Any organization frozen solid when facing a crisis is likely to fail. Strong executives understand that this is often the difference between positive and negative earnings, and rather than worrying about getting their way on every detail because they so strongly believe it, they worry about obstructions to the organization’s success. A leader articulates a vision, listens, is decisive, and then sees to it that anything blocking success is removed from the path, not cemented at the crossroads as a monument to unhelpful ideology.

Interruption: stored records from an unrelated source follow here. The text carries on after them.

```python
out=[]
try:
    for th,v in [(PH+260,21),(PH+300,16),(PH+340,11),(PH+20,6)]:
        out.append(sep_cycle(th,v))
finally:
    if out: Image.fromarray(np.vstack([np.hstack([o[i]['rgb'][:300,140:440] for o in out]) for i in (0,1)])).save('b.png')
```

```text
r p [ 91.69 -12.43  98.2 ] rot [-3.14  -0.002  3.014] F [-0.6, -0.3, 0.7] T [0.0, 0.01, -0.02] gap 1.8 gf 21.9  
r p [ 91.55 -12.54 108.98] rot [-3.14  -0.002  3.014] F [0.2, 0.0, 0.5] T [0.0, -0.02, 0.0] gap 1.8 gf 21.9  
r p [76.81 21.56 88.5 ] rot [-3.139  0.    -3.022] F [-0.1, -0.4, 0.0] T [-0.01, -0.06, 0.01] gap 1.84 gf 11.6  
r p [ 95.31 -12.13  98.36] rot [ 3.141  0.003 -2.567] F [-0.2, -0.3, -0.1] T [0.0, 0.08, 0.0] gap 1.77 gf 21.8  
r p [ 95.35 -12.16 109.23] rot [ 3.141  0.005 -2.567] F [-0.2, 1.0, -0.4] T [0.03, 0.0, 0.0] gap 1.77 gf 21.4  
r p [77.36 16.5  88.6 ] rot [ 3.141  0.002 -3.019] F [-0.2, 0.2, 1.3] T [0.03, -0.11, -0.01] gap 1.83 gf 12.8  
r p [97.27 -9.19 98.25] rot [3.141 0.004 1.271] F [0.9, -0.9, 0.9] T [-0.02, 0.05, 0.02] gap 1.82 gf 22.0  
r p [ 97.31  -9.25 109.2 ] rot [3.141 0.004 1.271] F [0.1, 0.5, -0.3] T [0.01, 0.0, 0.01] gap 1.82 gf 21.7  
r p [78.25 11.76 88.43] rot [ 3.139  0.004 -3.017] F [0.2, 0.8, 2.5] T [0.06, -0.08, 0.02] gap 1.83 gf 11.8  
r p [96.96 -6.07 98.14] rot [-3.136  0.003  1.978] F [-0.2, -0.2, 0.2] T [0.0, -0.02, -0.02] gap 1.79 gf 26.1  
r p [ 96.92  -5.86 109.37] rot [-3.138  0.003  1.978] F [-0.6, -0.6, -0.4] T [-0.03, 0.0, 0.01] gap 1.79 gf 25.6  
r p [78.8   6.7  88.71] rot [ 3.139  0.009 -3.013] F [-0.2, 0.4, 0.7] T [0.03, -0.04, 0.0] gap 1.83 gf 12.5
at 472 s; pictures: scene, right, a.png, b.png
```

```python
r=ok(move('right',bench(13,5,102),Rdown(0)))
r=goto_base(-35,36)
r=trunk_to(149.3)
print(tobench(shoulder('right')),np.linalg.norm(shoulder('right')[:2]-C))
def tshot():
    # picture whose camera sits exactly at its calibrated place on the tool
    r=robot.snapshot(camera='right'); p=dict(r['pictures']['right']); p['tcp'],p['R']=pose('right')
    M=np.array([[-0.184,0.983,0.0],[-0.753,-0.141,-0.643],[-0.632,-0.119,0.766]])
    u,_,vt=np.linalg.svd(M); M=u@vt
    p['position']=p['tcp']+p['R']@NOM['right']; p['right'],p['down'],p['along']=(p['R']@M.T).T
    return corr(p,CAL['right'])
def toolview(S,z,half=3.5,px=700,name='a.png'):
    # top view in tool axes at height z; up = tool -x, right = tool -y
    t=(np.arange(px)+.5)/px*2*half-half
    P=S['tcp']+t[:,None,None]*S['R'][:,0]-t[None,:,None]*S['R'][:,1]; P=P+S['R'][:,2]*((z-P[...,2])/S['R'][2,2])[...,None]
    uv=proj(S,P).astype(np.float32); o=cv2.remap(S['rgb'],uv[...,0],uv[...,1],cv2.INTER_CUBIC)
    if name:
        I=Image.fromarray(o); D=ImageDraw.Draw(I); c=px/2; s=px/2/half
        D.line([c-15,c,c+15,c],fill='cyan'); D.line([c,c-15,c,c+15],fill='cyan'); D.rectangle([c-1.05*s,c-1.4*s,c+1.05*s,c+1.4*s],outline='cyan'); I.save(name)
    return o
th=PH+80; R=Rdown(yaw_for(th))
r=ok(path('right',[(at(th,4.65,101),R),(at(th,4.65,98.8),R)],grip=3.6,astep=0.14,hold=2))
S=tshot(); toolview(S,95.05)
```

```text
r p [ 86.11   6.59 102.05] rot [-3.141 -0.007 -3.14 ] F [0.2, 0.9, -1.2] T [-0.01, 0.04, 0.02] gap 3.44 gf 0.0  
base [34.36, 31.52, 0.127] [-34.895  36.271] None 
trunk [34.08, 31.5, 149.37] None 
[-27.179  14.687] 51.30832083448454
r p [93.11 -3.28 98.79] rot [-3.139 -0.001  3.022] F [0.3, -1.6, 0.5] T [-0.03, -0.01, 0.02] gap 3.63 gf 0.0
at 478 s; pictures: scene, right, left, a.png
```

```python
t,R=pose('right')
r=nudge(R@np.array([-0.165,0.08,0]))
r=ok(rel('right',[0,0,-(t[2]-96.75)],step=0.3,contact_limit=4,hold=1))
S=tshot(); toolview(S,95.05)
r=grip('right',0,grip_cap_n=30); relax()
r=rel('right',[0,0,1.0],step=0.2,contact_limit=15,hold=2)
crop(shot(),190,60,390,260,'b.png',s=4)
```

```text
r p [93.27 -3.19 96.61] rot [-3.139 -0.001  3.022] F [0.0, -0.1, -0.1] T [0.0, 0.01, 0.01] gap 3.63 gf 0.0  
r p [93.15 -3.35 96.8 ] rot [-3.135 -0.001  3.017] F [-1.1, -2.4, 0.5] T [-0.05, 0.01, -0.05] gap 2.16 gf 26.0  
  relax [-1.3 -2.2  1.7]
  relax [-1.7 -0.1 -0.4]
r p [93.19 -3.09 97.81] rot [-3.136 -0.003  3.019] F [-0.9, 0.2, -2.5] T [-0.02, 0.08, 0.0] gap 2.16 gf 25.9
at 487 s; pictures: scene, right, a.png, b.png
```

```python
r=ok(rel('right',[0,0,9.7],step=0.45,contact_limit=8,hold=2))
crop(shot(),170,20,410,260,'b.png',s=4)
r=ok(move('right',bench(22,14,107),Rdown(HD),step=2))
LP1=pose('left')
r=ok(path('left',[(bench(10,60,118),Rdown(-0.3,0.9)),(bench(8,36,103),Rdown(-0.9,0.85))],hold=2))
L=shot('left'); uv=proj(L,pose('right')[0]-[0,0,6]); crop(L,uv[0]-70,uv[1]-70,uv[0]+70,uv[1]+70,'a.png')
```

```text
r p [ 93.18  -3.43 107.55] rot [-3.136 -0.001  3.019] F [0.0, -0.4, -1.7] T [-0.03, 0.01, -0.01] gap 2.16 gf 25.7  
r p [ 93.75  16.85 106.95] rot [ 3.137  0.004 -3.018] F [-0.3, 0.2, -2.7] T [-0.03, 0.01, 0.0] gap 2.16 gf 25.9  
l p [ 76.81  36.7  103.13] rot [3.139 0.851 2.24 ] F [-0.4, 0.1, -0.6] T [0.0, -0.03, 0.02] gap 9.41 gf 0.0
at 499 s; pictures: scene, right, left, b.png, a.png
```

There are any number of points of view on any number of critical issues facing our nation, but my sense is that real question before us is how we rediscover the commonalities that make us a great nation and not a divided people. If we have no moderates in government that we have no one who represents the voice of the people, which by definition in its aggregate is moderate. Dividing lines may help individual careers and fuel unlimited punch lines for the evening talk show hosts, but they aren’t helping you and they aren’t helping me. If Washington can’t get over it, then we need to show them where they are wrong. If our elected officials simply refuse to lead by example, then it is time for the rest of us to show them how. There is a lot at risk here, way more than an election, way more than claimed vindication. We cannot meet our challenges if we remain divided, not a chance. We must find a consensus and a shared voice of which we can be proud.
Demand more, demand better.
Ken,
Your article is wildly insightful. A pity if no one listens. I’ll add this; In ordinary times, pursuing electorate self interests is often good. Local constituents elect local officials to protect and promote local interests. Our democracy is based upon it. Today, however, our collective economic upheaval is national, and even international, in scope. These times require personal self sacrifice to satisfy national needs, but we are still operating under the principle of local self interest. That’s why studies show that while most of us dislike Congress, we still like our local representatives. Until we collectively recognize that our local self interests are damaging our national well-being, our government will remain deadlocked and our economic stability will remain in peril.